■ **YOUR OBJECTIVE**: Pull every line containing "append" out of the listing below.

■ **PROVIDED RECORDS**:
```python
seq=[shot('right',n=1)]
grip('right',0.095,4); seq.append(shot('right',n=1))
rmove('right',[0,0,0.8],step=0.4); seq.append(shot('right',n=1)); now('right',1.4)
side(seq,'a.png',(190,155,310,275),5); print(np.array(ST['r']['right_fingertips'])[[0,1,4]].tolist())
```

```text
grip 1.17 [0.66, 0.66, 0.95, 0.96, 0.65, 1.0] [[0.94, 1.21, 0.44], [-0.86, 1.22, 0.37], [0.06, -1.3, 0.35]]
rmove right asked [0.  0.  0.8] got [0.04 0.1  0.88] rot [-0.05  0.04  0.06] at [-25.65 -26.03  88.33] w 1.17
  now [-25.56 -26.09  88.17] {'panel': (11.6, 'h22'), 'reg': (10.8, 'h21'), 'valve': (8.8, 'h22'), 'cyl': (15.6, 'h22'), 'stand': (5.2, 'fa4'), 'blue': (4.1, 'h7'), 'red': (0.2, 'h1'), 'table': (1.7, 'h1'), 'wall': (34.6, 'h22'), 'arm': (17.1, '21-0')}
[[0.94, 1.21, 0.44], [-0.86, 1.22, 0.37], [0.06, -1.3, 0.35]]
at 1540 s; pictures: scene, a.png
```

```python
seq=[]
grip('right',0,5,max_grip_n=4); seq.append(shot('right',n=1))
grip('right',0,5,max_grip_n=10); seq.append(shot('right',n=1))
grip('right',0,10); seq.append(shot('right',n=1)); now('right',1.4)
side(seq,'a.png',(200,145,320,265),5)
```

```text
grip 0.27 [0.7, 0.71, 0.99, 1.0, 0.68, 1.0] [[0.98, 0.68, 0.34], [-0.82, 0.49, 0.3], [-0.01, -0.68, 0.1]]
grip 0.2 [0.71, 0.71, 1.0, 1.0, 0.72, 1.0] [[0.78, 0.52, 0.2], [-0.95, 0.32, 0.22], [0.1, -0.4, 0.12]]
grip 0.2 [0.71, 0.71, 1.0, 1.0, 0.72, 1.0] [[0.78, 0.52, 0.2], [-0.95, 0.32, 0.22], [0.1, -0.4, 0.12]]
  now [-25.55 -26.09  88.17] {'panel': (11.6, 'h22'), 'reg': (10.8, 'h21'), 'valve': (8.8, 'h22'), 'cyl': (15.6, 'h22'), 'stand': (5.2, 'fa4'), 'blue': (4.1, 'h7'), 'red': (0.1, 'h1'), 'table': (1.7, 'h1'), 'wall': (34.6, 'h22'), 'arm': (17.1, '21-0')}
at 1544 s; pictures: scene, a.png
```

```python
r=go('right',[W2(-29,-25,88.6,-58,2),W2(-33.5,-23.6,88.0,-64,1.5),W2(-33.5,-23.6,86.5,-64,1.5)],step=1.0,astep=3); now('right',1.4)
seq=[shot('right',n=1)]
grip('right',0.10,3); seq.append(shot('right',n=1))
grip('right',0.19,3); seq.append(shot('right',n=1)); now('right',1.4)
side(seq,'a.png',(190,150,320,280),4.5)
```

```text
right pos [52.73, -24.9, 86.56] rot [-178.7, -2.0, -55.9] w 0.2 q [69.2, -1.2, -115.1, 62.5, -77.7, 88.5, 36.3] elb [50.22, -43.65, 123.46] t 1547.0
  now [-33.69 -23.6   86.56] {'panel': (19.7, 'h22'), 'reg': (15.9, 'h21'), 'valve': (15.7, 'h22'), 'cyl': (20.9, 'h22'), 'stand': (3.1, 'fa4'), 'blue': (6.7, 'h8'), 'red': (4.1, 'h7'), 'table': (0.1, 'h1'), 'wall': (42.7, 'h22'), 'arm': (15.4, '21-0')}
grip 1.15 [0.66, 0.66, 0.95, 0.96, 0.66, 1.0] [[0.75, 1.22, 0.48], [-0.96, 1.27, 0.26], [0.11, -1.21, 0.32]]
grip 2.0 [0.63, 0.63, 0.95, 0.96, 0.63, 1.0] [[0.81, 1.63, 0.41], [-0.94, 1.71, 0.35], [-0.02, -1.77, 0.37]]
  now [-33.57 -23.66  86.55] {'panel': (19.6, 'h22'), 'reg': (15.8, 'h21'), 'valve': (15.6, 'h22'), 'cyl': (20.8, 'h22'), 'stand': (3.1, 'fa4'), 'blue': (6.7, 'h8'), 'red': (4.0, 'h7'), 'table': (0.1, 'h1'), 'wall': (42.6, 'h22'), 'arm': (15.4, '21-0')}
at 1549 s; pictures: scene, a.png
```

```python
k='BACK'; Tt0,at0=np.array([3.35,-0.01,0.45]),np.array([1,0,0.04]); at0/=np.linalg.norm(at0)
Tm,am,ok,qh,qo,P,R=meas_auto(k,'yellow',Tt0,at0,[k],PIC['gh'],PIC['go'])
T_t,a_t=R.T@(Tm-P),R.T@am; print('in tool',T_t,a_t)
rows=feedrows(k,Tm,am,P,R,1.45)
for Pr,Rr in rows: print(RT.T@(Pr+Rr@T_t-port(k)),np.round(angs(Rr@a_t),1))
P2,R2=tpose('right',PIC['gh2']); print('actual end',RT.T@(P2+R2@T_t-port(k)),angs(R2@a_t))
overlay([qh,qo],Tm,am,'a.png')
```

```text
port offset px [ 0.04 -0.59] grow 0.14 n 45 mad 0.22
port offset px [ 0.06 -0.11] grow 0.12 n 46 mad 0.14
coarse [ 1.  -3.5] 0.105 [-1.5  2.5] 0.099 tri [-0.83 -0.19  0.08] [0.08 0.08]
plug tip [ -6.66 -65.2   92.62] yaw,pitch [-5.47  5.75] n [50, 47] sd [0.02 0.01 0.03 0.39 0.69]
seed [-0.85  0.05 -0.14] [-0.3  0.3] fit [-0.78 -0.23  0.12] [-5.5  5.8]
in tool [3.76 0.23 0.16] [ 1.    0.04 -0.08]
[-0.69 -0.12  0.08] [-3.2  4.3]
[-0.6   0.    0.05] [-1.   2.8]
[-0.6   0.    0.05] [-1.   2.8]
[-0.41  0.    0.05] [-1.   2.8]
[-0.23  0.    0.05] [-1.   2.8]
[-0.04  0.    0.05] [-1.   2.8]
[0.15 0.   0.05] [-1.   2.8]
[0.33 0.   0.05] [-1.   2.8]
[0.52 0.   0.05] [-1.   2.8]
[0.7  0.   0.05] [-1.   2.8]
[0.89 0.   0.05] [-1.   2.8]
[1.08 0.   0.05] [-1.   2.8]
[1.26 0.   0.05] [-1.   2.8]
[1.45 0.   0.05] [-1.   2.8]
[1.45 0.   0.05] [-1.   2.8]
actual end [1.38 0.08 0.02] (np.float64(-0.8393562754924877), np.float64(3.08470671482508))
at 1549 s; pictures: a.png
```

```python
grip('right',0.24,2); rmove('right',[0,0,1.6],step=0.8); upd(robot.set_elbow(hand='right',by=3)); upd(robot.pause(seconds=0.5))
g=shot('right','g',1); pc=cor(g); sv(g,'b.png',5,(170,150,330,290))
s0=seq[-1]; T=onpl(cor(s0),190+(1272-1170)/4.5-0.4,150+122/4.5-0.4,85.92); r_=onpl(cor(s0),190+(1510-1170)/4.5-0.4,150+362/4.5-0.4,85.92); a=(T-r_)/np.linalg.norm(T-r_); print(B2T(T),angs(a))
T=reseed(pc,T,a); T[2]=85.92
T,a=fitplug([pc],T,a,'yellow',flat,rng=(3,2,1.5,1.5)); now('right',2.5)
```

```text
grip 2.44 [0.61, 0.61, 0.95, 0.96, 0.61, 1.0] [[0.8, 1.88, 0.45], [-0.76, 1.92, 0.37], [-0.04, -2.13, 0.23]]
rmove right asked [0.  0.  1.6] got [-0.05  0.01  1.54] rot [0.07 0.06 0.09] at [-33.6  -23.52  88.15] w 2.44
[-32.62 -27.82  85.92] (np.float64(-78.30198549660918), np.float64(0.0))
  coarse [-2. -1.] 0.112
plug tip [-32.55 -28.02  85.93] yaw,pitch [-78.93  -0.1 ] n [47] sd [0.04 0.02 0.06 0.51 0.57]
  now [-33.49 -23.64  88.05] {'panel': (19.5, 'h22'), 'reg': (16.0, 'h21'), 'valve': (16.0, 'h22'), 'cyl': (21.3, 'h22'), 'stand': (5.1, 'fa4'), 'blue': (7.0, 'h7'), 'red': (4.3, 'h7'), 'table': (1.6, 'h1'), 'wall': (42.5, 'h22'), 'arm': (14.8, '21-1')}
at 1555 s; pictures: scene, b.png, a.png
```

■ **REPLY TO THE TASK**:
grip('right',0.095,4); seq.append(shot('right',n=1))
rmove('right',[0,0,0.8],step=0.4); seq.append(shot('right',n=1)); now('right',1.4)
grip('right',0,5,max_grip_n=4); seq.append(shot('right',n=1))
grip('right',0,5,max_grip_n=10); seq.append(shot('right',n=1))
grip('right',0,10); seq.append(shot('right',n=1)); now('right',1.4)
grip('right',0.10,3); seq.append(shot('right',n=1))
grip('right',0.19,3); seq.append(shot('right',n=1)); now('right',1.4)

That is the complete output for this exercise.